平素より格別のご高配を賜り、厚く御礼申し上げます。
この度、ギャラリー広田美術では新たな取り組みとして下記企画を展開する運びとなりました。
謹んでお知らせいたします。
2025年夏にギャラリーを改装したことをきっかけに、ギャラリー広田美術としてはやりきれなかったことを企画、展開していこうと考えているのが"HIROTA ART PROJECTS"です。

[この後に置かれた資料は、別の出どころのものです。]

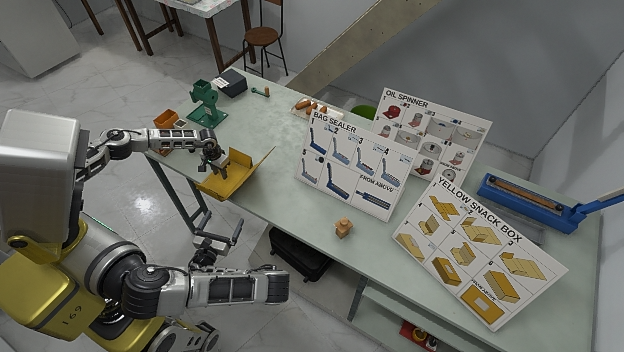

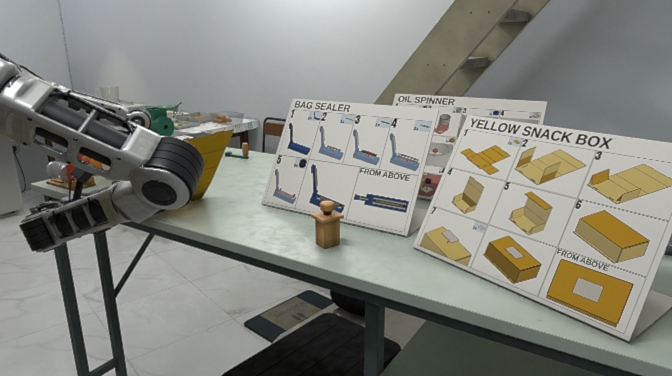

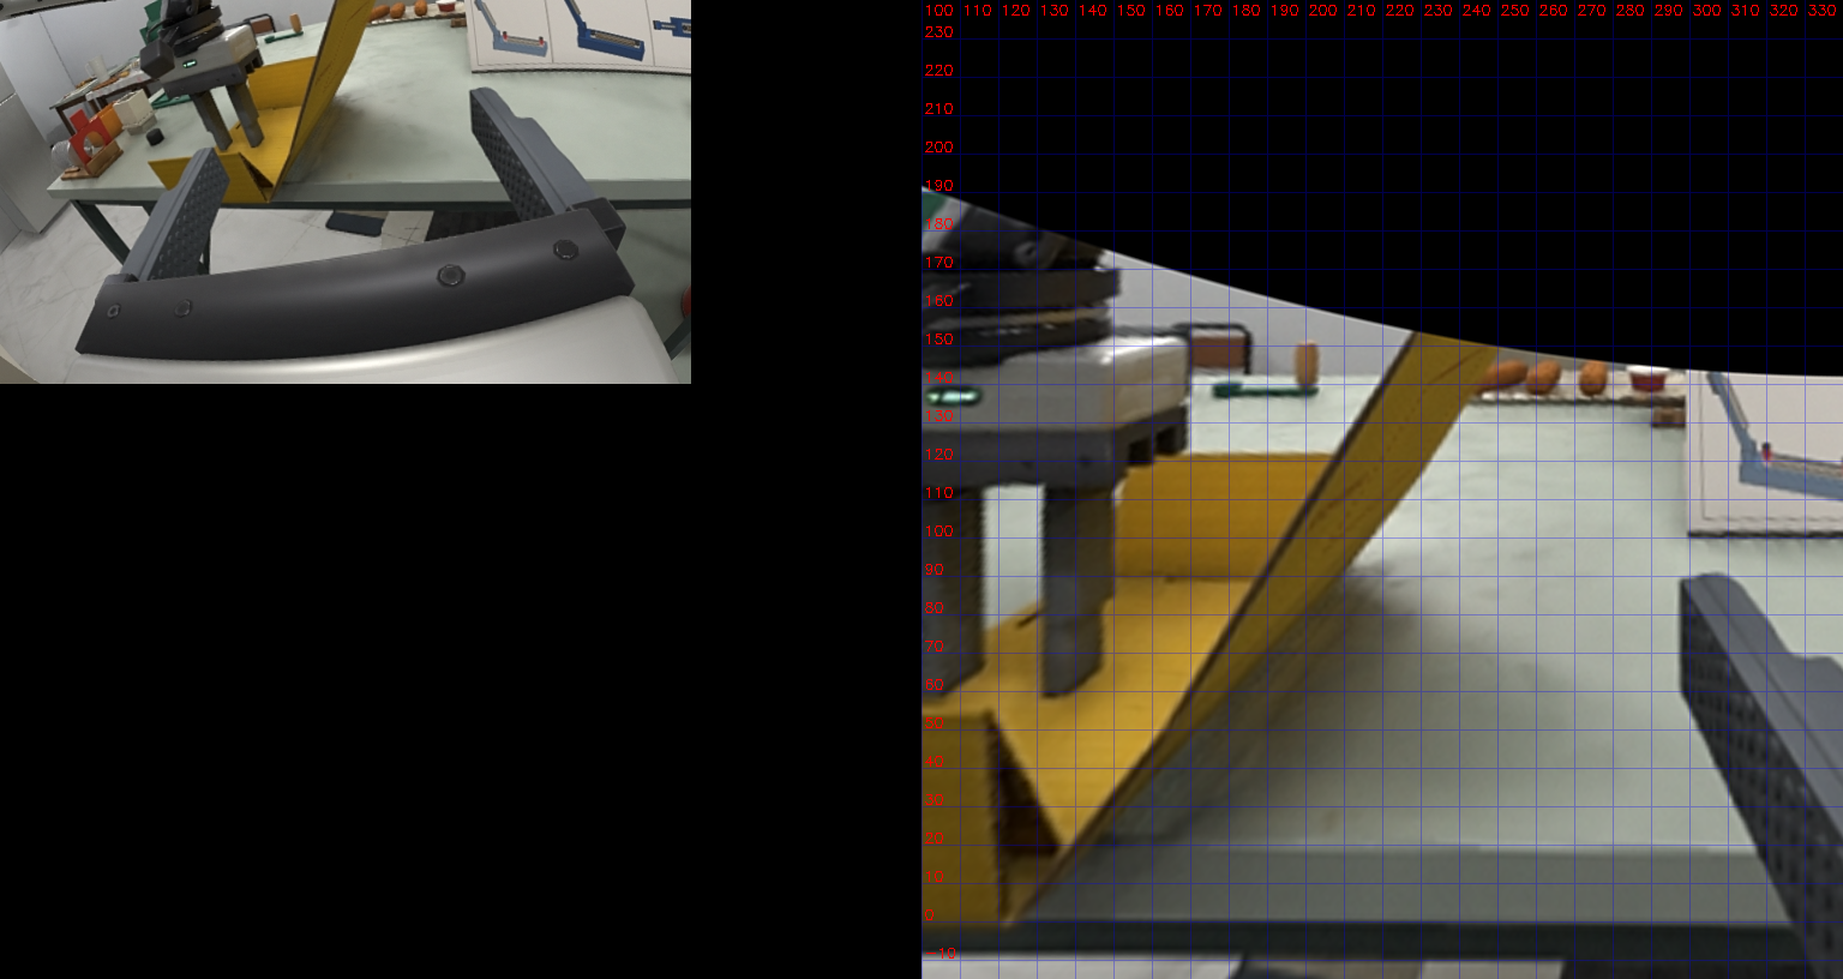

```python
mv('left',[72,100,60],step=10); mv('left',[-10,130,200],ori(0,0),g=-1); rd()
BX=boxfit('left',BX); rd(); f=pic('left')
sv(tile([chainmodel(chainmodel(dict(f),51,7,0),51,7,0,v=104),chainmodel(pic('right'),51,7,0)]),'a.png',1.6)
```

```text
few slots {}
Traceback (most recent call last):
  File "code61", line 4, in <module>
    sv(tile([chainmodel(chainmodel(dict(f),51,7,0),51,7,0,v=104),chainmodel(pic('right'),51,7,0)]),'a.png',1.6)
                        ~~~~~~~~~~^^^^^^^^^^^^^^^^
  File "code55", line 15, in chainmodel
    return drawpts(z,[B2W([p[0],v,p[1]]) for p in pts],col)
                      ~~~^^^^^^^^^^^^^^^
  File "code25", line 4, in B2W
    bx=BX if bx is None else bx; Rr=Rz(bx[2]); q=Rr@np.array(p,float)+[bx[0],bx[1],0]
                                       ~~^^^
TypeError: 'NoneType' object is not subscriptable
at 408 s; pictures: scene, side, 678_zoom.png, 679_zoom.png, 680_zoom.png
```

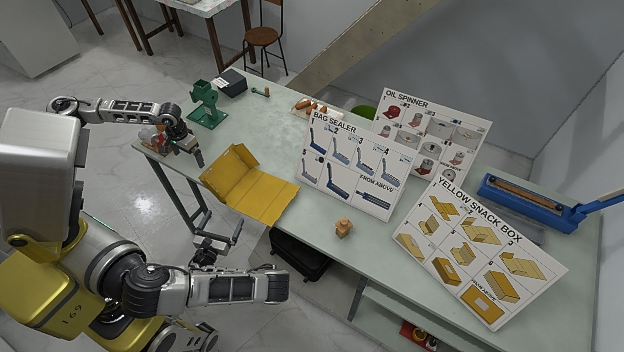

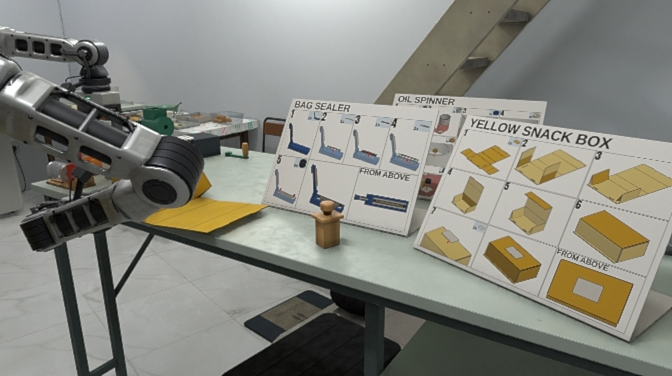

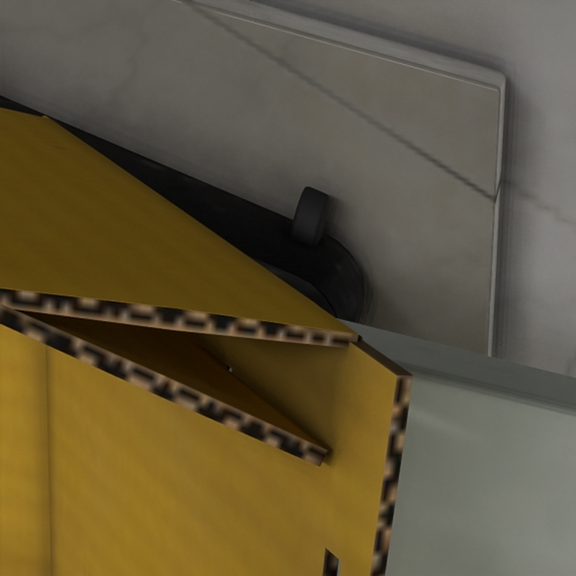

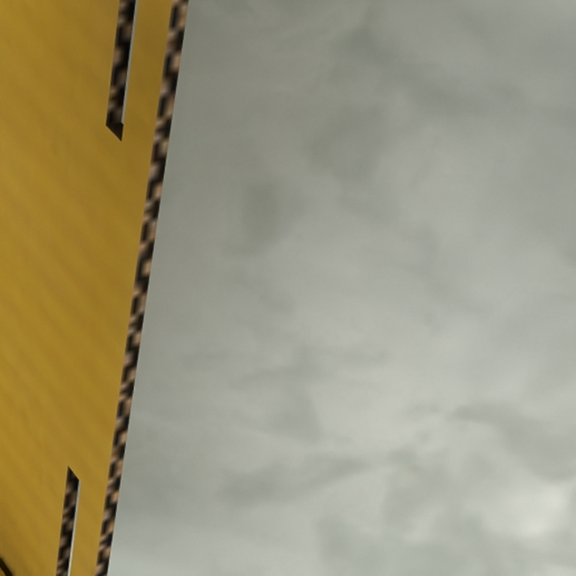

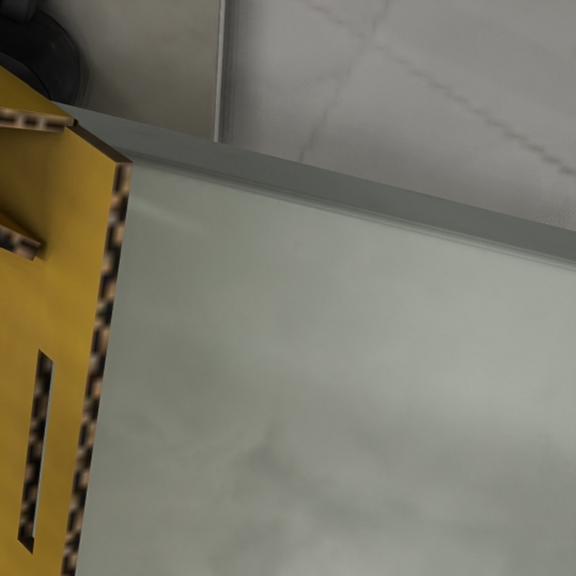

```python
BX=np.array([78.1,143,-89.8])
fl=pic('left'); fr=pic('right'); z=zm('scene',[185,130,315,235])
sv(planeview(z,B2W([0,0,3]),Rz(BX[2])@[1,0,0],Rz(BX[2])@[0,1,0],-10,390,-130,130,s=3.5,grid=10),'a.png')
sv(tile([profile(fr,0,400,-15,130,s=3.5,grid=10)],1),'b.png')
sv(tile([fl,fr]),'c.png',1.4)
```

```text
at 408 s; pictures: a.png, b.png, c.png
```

積極的な新人作家の発表の場としてや、取扱作家のギャラリーで展示出来なかった旧作や大作を常設展として展示するなど、頭文字を取った「HAP」を付けて展開していきたいと考えています。
これからの企画、展開を、ぜひご期待いただくと共にお楽しみいただけましたら幸いです。
今回はHAP第一弾としまして、9月4日(金)-9月19日(土)まで「HAP|ON VIEW 寺内誠展-風と窓、鳥の声―」を開催致します。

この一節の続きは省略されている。